A continuation of CSC 151, bringing in some concepts more closely tied to the architecture of computers, compilers, and operating systems, such as macro processing, compilation and linking, pointers and memory management, data representation, and software development tools. Additional topics include assertions and invariants, data abstraction, linked data structures, an introduction to the use of the GNU/Linux operating system, and programming in a low-level, imperative language. Variable topic course. Includes formal laboratory work.

Syllabus Description

This course explores elements of computing that have reasonably close ties to the architecture of computers, compilers, and operating systems. The course takes an imperative view of problem-solving, supported by programming in the C programming language.

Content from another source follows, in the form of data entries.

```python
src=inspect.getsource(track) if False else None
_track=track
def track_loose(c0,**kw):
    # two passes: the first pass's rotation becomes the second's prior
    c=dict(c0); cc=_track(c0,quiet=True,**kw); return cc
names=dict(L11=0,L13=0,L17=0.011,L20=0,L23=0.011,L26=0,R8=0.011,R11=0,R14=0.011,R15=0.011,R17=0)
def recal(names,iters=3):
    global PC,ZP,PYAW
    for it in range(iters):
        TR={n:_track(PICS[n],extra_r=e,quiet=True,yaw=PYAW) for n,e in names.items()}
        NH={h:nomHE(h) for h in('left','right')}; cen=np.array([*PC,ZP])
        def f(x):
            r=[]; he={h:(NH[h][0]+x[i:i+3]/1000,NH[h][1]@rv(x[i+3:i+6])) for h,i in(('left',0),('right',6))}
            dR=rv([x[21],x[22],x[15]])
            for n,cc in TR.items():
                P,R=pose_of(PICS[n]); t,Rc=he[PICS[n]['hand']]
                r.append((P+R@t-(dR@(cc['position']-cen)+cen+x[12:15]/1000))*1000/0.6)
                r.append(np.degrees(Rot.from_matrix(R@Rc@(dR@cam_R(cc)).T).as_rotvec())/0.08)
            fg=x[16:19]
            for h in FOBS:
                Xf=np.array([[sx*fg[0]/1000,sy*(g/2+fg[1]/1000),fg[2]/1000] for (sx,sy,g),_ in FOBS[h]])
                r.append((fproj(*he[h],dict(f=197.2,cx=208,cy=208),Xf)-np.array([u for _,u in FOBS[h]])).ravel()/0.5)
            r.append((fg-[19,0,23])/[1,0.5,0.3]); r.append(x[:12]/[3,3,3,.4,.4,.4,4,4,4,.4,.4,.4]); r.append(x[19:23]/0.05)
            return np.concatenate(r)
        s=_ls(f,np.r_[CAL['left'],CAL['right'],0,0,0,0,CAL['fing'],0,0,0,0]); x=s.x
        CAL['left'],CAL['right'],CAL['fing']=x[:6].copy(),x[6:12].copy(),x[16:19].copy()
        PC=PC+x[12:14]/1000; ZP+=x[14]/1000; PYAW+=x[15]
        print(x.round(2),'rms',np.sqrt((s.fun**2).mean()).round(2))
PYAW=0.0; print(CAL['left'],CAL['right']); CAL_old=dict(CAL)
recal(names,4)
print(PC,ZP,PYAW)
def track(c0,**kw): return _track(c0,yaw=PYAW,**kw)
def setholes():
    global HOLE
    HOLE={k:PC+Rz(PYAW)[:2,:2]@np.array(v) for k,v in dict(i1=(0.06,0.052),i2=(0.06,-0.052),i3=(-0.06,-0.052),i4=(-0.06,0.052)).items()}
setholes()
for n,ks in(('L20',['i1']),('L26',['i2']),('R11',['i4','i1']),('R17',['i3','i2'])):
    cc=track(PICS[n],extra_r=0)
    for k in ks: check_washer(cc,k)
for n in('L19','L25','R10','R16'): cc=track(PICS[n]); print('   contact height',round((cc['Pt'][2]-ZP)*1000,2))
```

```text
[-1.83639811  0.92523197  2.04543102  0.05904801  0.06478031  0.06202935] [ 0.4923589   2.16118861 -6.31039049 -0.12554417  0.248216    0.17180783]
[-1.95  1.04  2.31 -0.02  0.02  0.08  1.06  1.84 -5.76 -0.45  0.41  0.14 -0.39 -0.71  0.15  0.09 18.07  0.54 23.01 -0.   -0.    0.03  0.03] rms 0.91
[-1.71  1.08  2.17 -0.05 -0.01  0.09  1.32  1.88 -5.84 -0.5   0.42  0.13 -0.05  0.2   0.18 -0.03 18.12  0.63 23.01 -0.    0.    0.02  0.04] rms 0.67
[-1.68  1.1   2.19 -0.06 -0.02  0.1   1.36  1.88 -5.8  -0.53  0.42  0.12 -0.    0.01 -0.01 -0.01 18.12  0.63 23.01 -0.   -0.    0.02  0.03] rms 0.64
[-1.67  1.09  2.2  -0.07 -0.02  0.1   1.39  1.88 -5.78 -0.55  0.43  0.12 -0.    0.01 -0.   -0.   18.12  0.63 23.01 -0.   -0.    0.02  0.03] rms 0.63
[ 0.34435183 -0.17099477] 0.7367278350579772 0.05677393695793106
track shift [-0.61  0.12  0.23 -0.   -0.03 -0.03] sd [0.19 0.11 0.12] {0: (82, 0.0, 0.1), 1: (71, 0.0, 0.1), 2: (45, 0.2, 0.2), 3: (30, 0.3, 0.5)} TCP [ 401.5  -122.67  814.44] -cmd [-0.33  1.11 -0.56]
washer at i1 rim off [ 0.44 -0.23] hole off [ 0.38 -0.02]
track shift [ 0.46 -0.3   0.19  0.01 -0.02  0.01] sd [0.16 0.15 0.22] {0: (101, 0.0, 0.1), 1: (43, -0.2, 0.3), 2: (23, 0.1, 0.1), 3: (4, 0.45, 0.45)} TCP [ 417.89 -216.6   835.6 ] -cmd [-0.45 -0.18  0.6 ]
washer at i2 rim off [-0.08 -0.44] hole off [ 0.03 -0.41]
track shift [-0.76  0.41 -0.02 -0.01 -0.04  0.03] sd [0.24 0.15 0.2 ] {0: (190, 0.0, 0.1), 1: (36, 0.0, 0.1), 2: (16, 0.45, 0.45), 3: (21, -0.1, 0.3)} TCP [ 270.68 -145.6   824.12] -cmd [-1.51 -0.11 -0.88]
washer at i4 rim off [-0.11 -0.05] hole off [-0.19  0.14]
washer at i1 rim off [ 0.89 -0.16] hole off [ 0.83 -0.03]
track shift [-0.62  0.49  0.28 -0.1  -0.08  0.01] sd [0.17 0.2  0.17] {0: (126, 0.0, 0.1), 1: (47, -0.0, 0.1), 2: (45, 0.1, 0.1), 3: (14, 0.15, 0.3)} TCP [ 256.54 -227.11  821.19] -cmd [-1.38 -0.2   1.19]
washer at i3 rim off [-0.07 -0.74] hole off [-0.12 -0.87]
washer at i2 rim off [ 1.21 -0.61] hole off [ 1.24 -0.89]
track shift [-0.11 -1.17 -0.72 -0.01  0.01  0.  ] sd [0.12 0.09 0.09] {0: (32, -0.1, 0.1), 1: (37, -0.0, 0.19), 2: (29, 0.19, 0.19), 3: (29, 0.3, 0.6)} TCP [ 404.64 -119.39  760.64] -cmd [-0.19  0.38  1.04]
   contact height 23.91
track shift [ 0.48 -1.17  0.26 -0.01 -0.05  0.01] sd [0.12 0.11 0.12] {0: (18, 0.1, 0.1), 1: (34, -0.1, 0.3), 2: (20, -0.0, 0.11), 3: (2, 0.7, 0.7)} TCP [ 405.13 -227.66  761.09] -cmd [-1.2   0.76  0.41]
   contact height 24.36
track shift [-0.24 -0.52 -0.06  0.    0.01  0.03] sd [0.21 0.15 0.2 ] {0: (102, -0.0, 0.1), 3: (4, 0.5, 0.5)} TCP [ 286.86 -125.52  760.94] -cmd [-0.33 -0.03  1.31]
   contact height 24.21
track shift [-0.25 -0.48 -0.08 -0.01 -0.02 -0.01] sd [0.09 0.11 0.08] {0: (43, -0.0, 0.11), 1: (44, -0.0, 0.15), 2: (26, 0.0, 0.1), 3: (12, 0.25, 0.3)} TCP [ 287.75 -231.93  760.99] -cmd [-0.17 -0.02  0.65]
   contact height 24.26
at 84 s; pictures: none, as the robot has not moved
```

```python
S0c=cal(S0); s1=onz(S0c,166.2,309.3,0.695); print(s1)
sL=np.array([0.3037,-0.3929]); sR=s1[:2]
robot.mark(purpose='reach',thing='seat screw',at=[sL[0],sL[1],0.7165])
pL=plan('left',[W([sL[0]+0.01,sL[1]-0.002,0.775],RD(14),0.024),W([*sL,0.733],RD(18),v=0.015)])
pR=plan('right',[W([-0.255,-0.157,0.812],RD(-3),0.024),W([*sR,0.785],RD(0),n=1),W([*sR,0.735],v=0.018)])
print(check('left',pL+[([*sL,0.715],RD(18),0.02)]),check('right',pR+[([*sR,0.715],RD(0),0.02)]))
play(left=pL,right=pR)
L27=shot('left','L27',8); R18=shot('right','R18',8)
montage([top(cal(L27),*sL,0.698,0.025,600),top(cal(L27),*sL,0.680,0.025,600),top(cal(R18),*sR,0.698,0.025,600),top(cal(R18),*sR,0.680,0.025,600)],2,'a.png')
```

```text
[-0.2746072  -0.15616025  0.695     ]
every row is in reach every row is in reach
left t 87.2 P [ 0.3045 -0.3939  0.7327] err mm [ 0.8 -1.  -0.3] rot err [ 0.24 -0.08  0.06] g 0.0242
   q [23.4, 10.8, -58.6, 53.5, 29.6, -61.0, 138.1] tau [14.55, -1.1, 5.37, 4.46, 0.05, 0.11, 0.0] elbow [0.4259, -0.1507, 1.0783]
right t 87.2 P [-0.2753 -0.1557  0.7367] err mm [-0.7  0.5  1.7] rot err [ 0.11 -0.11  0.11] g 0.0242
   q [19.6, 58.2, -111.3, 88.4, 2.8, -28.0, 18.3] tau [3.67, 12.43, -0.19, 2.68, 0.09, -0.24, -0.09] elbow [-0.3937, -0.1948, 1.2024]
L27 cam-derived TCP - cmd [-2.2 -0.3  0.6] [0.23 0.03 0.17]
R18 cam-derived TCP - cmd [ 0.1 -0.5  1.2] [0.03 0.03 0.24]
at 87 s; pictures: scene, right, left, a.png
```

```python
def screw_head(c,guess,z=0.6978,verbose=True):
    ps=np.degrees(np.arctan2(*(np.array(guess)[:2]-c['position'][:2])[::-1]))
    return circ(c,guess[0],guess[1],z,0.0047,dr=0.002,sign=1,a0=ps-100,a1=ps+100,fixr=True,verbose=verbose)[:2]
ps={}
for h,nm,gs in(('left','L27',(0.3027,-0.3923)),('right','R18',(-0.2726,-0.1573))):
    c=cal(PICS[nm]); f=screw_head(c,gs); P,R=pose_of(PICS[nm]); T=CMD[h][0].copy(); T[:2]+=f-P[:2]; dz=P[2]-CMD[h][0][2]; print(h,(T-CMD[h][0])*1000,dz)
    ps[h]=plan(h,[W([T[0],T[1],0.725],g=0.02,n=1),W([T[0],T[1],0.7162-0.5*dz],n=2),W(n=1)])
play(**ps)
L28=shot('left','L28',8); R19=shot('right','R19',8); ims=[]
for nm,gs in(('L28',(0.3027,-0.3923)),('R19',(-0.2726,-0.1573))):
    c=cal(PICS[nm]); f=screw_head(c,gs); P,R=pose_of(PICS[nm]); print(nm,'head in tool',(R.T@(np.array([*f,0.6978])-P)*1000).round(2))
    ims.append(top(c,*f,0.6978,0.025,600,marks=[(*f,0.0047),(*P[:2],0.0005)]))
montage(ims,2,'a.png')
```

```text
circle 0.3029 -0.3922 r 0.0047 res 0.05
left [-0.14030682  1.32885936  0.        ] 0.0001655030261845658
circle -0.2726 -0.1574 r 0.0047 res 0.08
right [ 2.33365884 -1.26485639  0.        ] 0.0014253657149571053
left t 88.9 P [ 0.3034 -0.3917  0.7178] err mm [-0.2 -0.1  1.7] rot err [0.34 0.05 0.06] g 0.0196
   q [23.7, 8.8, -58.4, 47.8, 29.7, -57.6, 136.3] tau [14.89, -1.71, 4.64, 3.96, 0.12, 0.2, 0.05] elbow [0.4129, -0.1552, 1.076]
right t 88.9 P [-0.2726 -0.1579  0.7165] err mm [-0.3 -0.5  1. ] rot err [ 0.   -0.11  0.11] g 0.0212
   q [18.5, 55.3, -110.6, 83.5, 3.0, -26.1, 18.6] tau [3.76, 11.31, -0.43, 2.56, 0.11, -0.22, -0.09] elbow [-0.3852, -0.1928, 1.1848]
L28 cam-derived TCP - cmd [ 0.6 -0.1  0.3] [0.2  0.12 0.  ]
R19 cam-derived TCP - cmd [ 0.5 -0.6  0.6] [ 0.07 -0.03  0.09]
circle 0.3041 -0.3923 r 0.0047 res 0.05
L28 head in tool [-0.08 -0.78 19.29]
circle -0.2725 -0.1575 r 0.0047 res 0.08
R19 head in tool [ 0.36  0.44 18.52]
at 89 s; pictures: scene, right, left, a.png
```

Some topics include:

  • imperative problem solving: top-down design, common algorithms, assertions, invariants
  • C programming: syntax and semantics, control structures, functions, parameters, macro processing, compiling, linking, program organization
  • concepts with data: data abstraction, integer and floating-point representation, string representation, arrays, unions, structures, linked list data structures, stacks, and queues
  • machine-level issues: data representation, pointers, memory management
  • GNU/Linux operating system: commands, bash scripts, software development tools

Class Format and Pedagogy

Topics in this course are organized into eight modules and a few supplementary labs. A typical modules includes:

  • An opening session to introduce fundamental material,
  • 3-5 laboratory sessions to allow students to engage the material, and
  • a concluding integrative project.

In-class laboratory sessions encourage collaborative work — usually working in pairs. In addition, supplementary homework assignments and tests will involve individual work.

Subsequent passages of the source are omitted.